Latin Resources (ASX: LRS) reports that it has secured an exclusive and binding 24-month option agreement over an additional tenement to grow its 100% owned Salinas Lithium Project in Brazil.
The agreement for the ‘highly-prospective’ Lajinha tenement could see the company acquire a 100% interest in the tenement, and demonstrates an expansion of the company’s footprint east of their existing Bananal Valley Project.
The company notes that recent drilling conducted on Latin’s existing tenements have returned ‘high-grade’ lithium grades of spodumene pegmatites within this region, with peak grades including:
- Hole SADD001: 4.31m @ 2.22% Li2O from 83.82m, incl. 1.13m @ 2.85% Li2O from 87m
- Hole SADD002: 8.13m @ 2.00% Li2O from 111.3m, incl. 1m @ 3.22% Li2O from 112.3m, and 3m @ 2.20% Li2O from 115.3m
Addressing the project expansion, Latin Resources Managing Director Chris Gale said: “We are very pleased to have secured the Lajinha tenement area, we continue to expand our foothold in this developing regional lithium pegmatite field.
Our preliminary reconnaissance mapping and outcrop sampling of this area has confirmed the presence of spodumene pegmatites.

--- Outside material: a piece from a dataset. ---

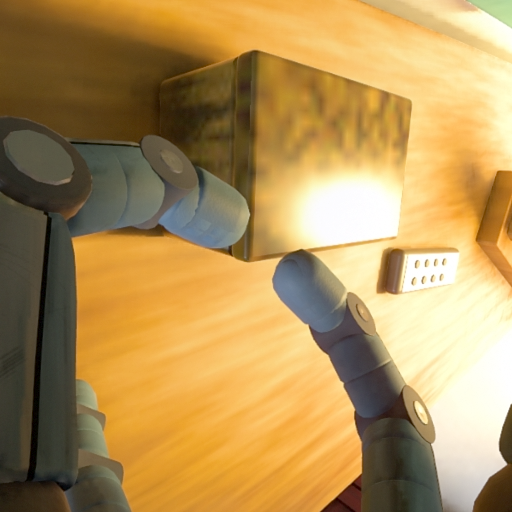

Our regional mapping team will now complete a more systematic survey to better understand the extent of the known pegmatite system and select initial drill sites.

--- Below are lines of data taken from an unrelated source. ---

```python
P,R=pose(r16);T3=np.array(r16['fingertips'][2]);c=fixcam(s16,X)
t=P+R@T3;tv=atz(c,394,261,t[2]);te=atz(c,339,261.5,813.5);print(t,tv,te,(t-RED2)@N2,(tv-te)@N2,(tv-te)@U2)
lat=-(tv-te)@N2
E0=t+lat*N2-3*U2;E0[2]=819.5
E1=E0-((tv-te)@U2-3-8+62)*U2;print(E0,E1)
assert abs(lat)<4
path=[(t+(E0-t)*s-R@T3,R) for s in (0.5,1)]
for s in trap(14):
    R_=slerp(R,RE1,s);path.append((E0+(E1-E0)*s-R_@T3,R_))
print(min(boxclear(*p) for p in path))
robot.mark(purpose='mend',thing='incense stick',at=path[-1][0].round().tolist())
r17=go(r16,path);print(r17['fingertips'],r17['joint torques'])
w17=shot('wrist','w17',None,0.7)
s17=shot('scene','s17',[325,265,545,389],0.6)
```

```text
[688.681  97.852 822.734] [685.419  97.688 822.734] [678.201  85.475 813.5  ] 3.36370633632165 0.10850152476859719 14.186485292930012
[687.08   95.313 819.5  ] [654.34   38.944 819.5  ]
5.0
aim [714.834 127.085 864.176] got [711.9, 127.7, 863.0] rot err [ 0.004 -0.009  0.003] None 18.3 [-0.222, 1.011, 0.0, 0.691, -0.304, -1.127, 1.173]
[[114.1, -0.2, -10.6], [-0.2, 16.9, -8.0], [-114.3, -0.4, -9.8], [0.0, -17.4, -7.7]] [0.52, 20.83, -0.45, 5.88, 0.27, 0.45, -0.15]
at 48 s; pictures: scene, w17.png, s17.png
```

“Our preliminary reconnaissance mapping and outcrop sampling of this area has confirmed the presence of spodumene pegmatites”
With resource definition drilling underway at our main Bananal Valley area, first pass drilling underway at our Monte Alto area, first pass mapping and sampling completed at our Salinas South area; and now the initial systematic work to commence at the new Lajinha tenement – this provides the company with a full project lithium development pipeline in the Salinas Region.
Now the company has made a significant new lithium discovery, this strategic expansion approach to our exploration is critical for long-term success of developing our first maiden JORC Resource.”
This acquisition grows the company’s ground position to over 6,230 hectares, which encompasses a number of key targets along the prospective lithium corridor.
Under the terms with the vendor, Latin has the option to acquire a 100% interest in the tenement upon payment of BRL3,000 (USD$600 per month for 24 months). If the company exercises the agreement’s call option, it will: a. pay an additional USD$30,000 cash; b. issue shares to the value of USD$10,000 at a 30 day VWAP; and c. pay an additional USD $50,000 within 13 months.
In addition, the vendor will retain a 3% net smelter royalty, and, if Latin is able to define a JORC resource of at least 10,000,000 tonnes @ 1.3% Li, the vendor will receive an additional USD $50,000 plus USD$50,000 worth of shares.
The Salinas Project is located within the north-east region of Minas Gerais, Brazil, 10km outside of its namesake township. The Project is host to outcropping pegmatites that contain spodumene over an area of more than 4km².
Latin Resources reports that it has moved forward with first pass drilling west of the newly acquired Lajinha tenement and will mobilise a regional mapping team in order to identify potential drill sites.